Nana Upstairs & Nana Downstairs
- Front cover, designed by TOMIE DE PAOLA
- Author: Tomie dePaola
- Cover artist: de Paola
- Language: English
- Genre: Children's
- Publisher: Putnam Juvenile (1997 Hardback edition)
- Publication date: 1973
- Publication place: United States
- Media type: Print (Hardback)
- Pages: 32 p
- ISBN: 0399231080
- OCLC: 35145847
- Dewey Decimal: [E] 20
- LC Class: PZ7.D439 Nan 1997

= Nana Upstairs & Nana Downstairs =

Book by Tomie dePaola

Nana Upstairs & Nana Downstairs is a 1973 non-fiction children's book by Tomie dePaola which introduces children to the concept of death.

==Content==
This autobiographical story introduces children to the concept of death through the eyes of 4-year-old Tommy, who has a special relationship with his grandmother and great-grandmother, and visits them regularly.
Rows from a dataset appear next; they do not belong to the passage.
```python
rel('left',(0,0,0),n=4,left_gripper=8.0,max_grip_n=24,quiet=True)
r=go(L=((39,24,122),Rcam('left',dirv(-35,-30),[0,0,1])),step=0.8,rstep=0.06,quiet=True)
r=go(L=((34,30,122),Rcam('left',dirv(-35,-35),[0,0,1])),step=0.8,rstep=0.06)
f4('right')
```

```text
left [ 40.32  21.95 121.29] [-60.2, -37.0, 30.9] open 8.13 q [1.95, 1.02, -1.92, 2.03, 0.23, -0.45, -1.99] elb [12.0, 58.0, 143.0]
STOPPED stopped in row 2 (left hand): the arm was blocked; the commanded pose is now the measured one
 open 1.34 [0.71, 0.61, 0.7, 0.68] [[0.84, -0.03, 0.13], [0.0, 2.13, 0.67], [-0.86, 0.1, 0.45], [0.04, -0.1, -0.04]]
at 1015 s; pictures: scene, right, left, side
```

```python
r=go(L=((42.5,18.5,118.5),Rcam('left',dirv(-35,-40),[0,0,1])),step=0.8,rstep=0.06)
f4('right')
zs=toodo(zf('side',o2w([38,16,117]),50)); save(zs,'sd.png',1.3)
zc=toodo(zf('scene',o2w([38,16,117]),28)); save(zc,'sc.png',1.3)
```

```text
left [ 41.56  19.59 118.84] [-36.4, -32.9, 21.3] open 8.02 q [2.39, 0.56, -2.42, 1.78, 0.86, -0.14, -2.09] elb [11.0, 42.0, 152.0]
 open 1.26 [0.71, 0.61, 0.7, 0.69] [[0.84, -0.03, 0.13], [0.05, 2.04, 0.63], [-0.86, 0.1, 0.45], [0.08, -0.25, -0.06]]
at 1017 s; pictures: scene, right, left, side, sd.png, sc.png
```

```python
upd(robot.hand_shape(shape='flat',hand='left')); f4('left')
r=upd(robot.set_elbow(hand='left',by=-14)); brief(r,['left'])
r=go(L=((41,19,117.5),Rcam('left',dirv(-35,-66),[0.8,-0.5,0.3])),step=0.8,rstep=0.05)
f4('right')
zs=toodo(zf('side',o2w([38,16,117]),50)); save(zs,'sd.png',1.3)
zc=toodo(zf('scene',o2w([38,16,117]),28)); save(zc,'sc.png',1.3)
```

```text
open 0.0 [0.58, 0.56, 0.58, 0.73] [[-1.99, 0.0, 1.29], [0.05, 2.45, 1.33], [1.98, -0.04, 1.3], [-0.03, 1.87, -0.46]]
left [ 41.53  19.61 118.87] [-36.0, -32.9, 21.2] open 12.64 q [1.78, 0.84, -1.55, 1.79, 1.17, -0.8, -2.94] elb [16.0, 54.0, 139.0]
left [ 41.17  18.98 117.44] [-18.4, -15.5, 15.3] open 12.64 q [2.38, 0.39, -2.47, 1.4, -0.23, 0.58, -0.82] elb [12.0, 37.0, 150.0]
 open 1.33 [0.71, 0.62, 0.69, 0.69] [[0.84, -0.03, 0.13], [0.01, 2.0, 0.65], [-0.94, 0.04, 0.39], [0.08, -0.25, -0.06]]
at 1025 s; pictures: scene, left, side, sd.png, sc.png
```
Nana Upstairs dies when he's a child, and Nana Downstairs dies when he's an adult; at both ages, Tommy learns to keep his beloved Nanas in his memory.

The original edition of this autobiographical story was published in 1973; a second edition, published in 1998, has new illustrations and layout.

==Legacy==
This book has been cited in over 30 other works, including books on how to write, books on childhood grief, and books on other topics.